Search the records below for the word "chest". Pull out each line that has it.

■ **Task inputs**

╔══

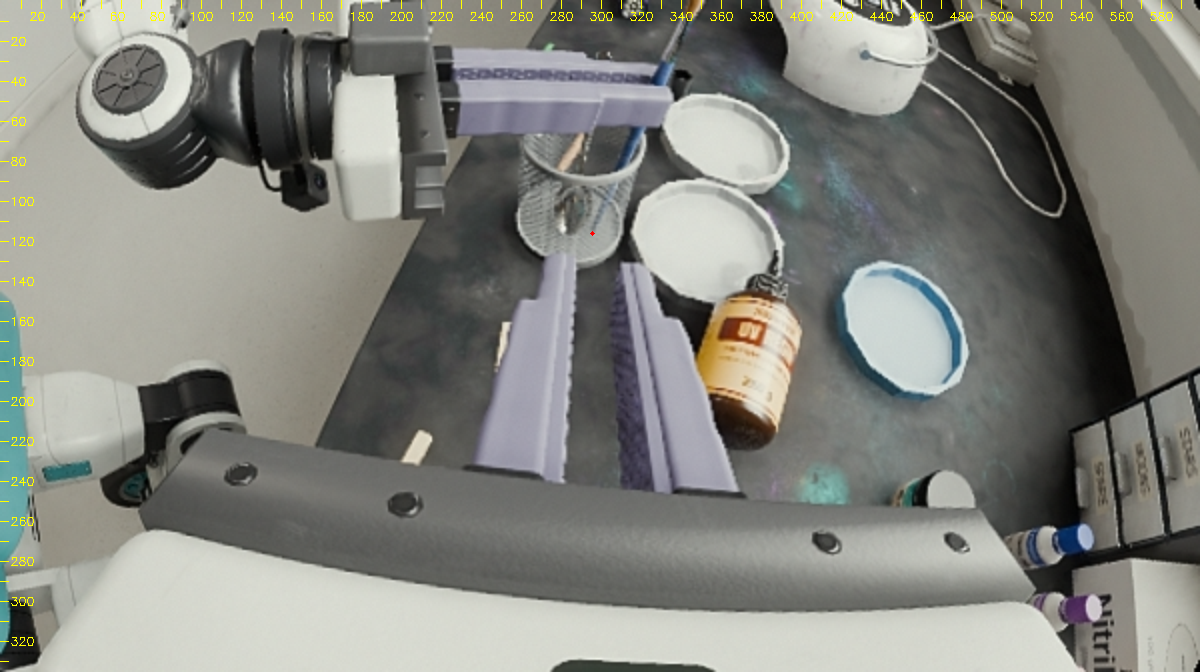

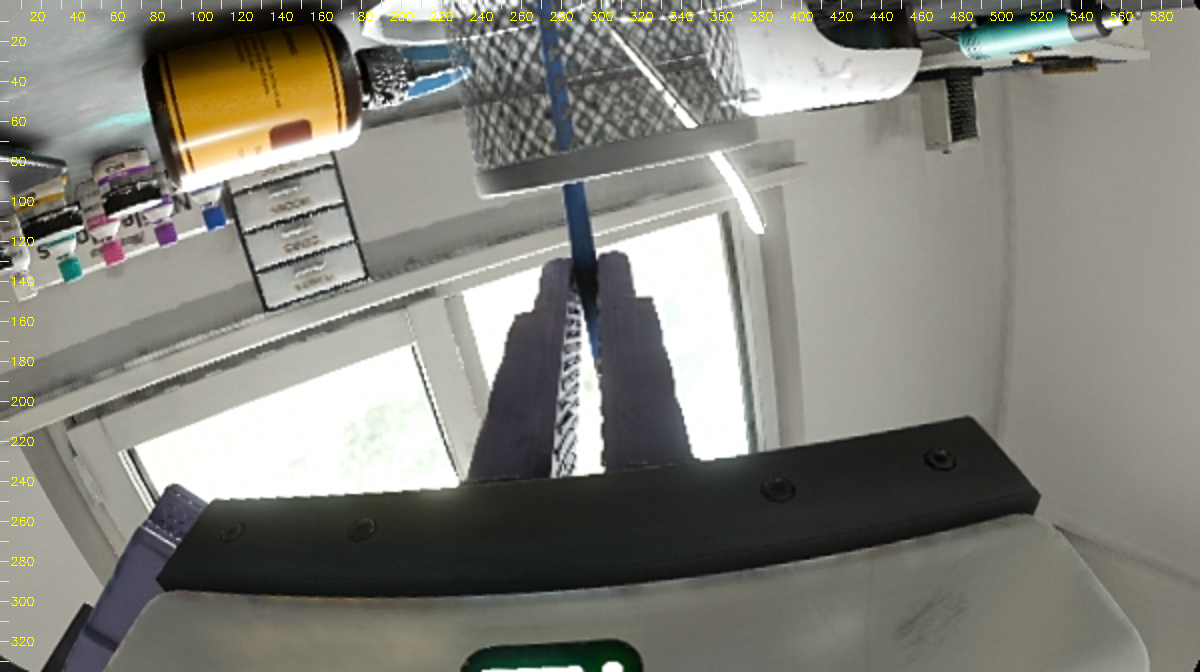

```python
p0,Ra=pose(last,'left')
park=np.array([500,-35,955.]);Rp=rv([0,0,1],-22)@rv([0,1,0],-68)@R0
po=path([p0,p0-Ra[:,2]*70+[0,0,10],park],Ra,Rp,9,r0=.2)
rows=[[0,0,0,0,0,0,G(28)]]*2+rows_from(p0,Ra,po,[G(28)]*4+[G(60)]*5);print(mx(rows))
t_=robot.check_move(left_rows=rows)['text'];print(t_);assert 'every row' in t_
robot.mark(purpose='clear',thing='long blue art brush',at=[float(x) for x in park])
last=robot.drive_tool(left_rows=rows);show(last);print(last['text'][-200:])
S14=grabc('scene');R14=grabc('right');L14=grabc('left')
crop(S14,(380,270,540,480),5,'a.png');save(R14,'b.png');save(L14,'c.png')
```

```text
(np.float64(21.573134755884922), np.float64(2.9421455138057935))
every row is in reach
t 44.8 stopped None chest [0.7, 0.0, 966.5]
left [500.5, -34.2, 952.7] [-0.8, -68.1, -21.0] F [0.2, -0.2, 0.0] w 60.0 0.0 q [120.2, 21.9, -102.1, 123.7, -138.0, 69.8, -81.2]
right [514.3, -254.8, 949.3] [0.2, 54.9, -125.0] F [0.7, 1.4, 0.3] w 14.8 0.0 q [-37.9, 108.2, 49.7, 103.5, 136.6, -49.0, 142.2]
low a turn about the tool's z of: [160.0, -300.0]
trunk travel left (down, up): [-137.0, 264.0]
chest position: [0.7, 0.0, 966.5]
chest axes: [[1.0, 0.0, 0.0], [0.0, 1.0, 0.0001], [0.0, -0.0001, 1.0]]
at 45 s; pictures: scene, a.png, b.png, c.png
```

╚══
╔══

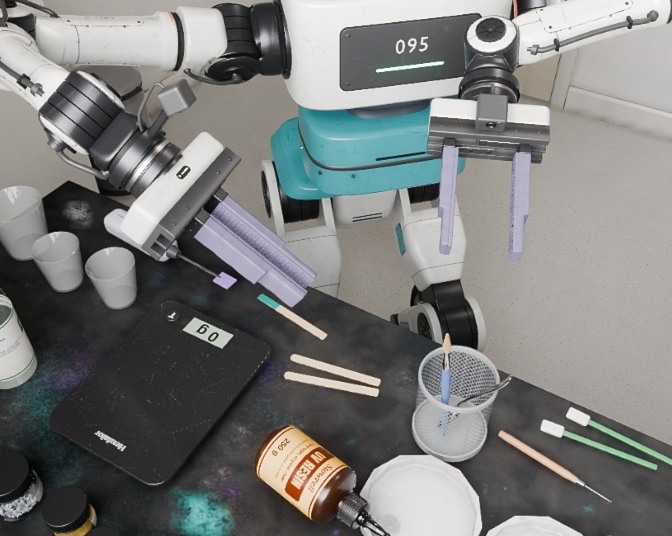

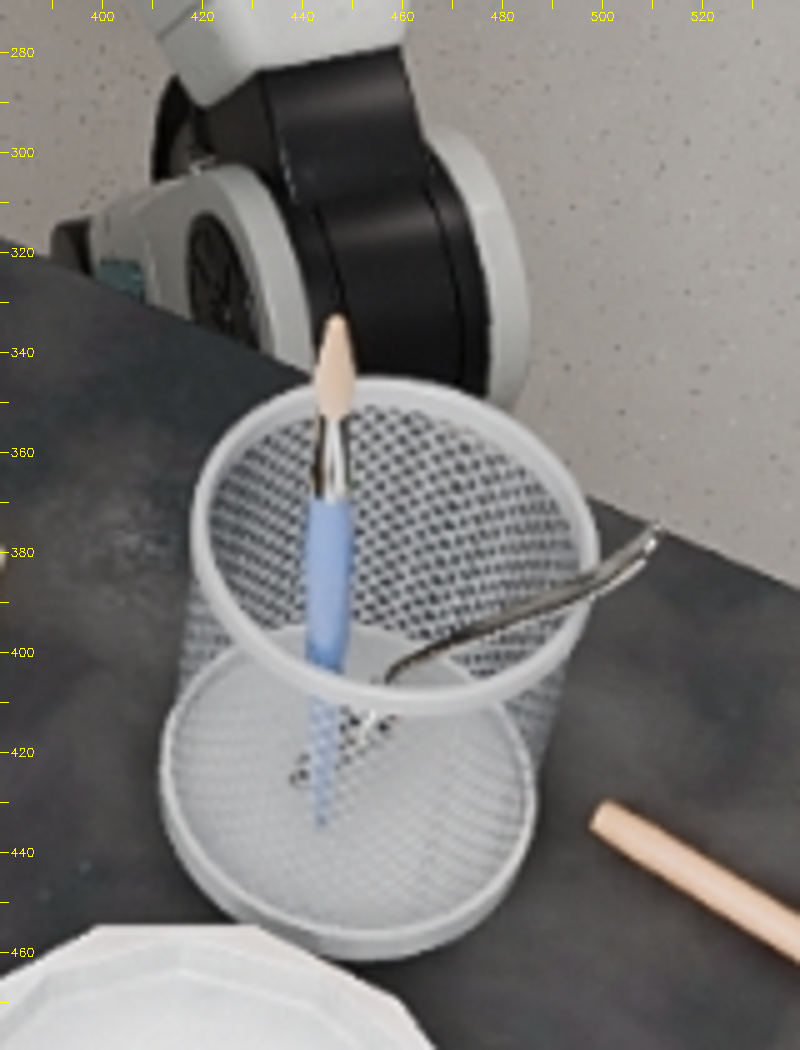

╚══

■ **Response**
t 44.8 stopped None chest [0.7, 0.0, 966.5]
chest position: [0.7, 0.0, 966.5]
chest axes: [[1.0, 0.0, 0.0], [0.0, 1.0, 0.0001], [0.0, -0.0001, 1.0]]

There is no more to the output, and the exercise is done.